With reference to FIG. 41, a pneumatic cylinder 268 is provided with a cable 270 emanating from its upstream and downstream ends with the cable in combination with the cylinder forming an endless loop around horizontally oriented pulleys 272 spaced from opposite ends of the pneumatic cylinder. The cable 270 is anchored to the lower edge of the base 245 of the positioning plate 246 at 249 so that movement of the cable causes the plate to move correspondingly. The control system (not shown) for the apparatus is such that when a template is dropped into the V-shaped channel 236, the pneumatic cylinder 268 is energized to move the cable in a clockwise direction as viewed in FIG. 41 thereby moving the positioning plate upstream until the template has been advanced against the limit bracket 238 at which time the pneumatic cylinder is deactivated. In this manner, the positioning plate is automatically controlled to sense the length of a template which information is then transferred via the cables 248 and 250 to the block 122 carrying the photosensors 120 so that the vane strip material 90 is cut to the desired length.

With reference to FIG. 2A, the cord ladder assemblies 102 can be seen to be identical except that the fixed cord ladder assembly, which is the upstream-most assembly 102, does not have a template detector 274 on its front face 240 as do the movable assemblies 102. In other words, the fixed assembly always remains in the same position and is utilized regardless of the size of the panel to be fabricated in the apparatus and functions to properly position the most upstream cord ladder 98 used in the panel.

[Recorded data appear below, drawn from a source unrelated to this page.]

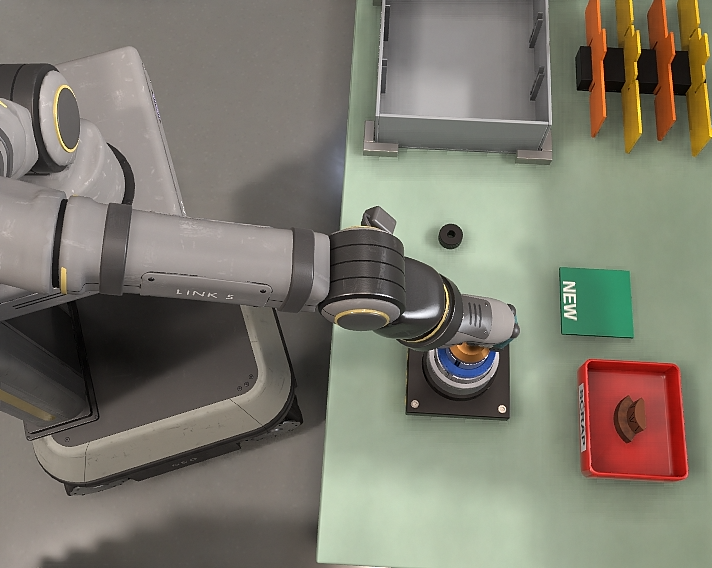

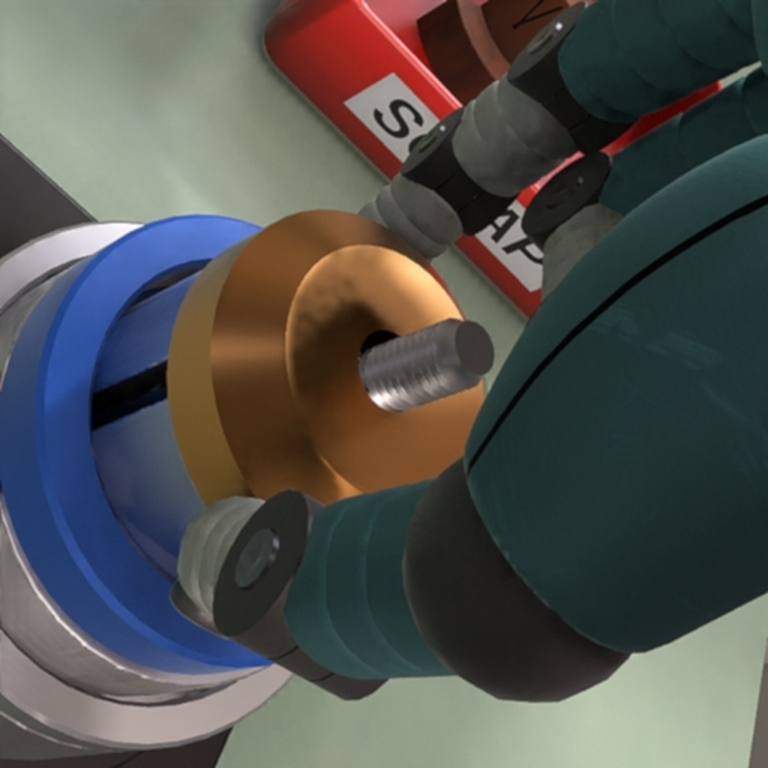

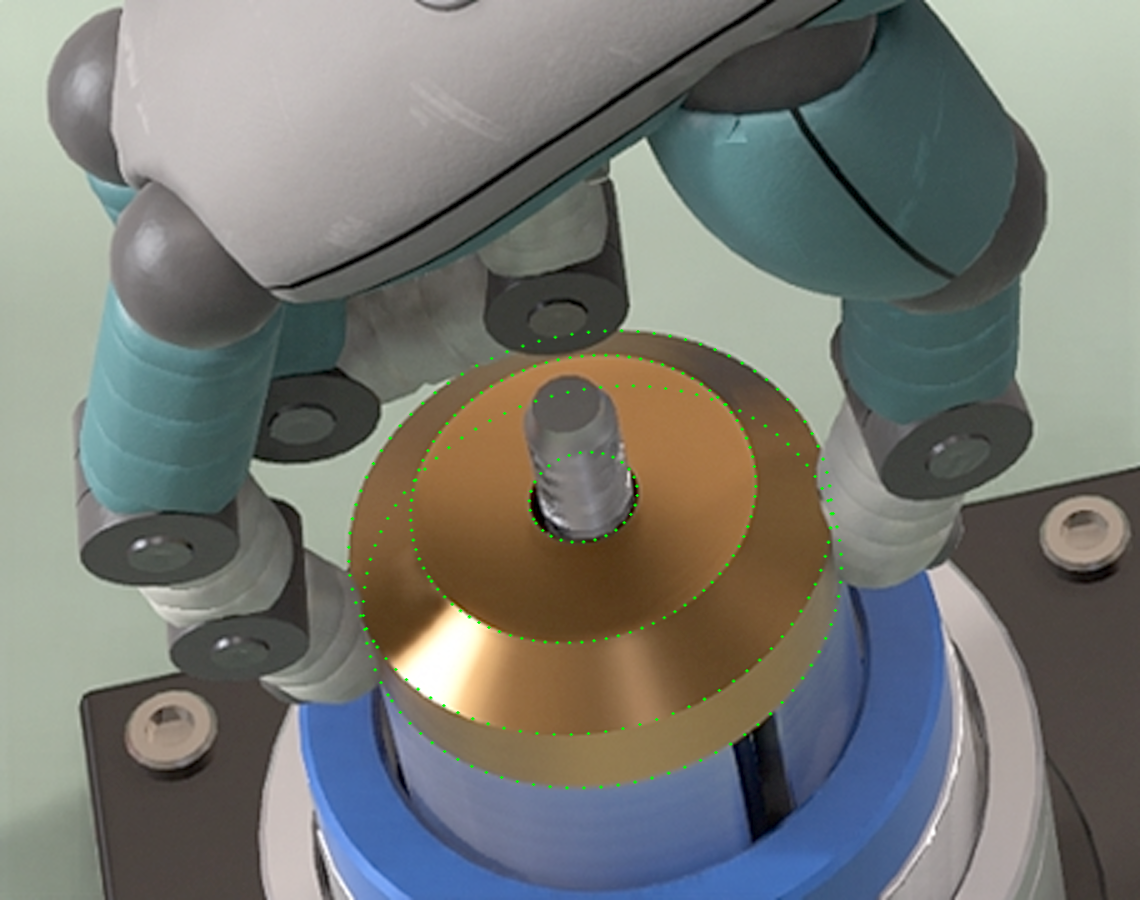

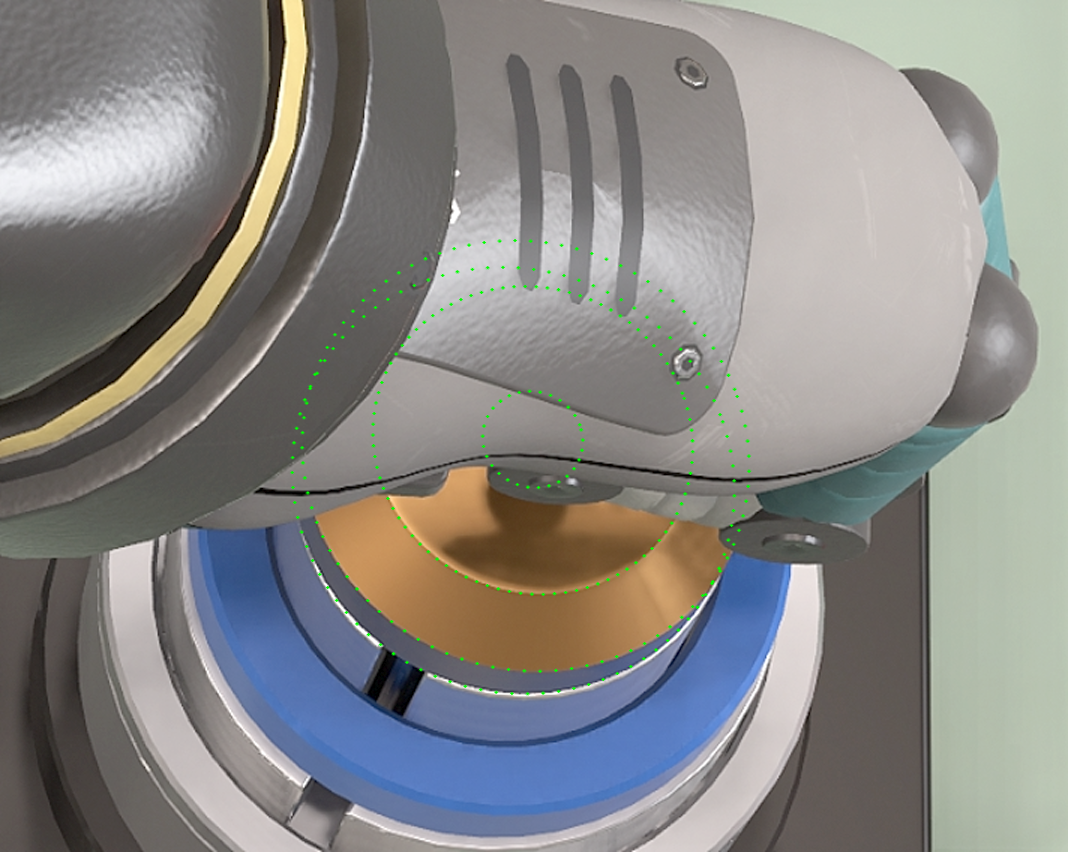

The movable cord ladder assemblies 102 are slidable along a track 276 as seen in FIGS. 37 and 41 which cooperates with slide blocks 278 on the frames of the assemblies 102 to facilitate their movement in upstream and downstream directions. Each movable assembly has a front 240 and rear 280 vertical plate with a template detector being mounted near the bottom of the front plate on each assembly. The template detectors are each identical and probably best seen in FIGS. 35, 39, and 40 to include a vertical mounting plate 282 on which a base plate 284 is slidably mounted on a track 286 for movement in upstream or downstream directions. With reference to FIGS. 39 and 40, each detector has a horizontal pneumatic cylinder 288 and a vertical pneumatic cylinder 290 with the horizontal cylinder being mounted on the mounting plate 282 and the vertical cylinder on the base plate 284 carried by the plunger of the horizontal cylinder 288. The vertical cylinder has its plunger connected to the free end of a pivot plate 294 having a catch finger 296 mounted thereon with the catch finger being adapted to be removably engaged in a notch 244 along the top edge of a template 242 as described previously.

The detector 274 is utilized to correlate and position a cord ladder assembly 102 relative to a template 242 by moving the assembly along its track 276 until the assembly is approximately aligned with a notch 244 in the template and the horizontal cylinder 288 can then move the block 292 carrying the vertical cylinder until the catch finger 296 is somewhat aligned with the associated notch 244 in the template. The vertical cylinder 290 can then be activated to extend its plunger causing the pivot plate 294 to pivot downwardly forcing the catch finger into the notch. If the alignment is not precise, the horizontal cylinder 288 is activated to move the vertical cylinder upstream or downstream until the lock finger aligns with and is driven into the associated notch by the vertical cylinder. In this manner, the associated lift cord assembly 102 is properly positioned relative to the template 242 and the template position correlates with the position of tubular vanes 124 being assembled in the panel formed by the apparatus. Each movable cord ladder assembly is positioned relative to the template in the same manner so they are distributed and separated from each other corresponding to the notches in the template. If the panel being formed is of a narrow width so that all five of the cord ladder assemblies are not necessary, the unused assemblies can be shifted downstream and out of the way such as seen in FIGS. 4C, 4E, 4F, and 4G.

Looking at FIGS. 35 and 43, each fixed and movable cord ladder assembly 102 can be seen to include a step motor-driven wheel 298 on which a supply of cord ladder material 98 is wrapped, a pair of lift towers 300 each carrying an endless lift belt 302 having lift fingers 304 uniformly spaced along its outer circumference, a system for guiding cord ladder material 98 vertically between the endless lift belts, and a device 306 for applying adhesive and drying the adhesive securing each vane 124 to a cord ladder 98.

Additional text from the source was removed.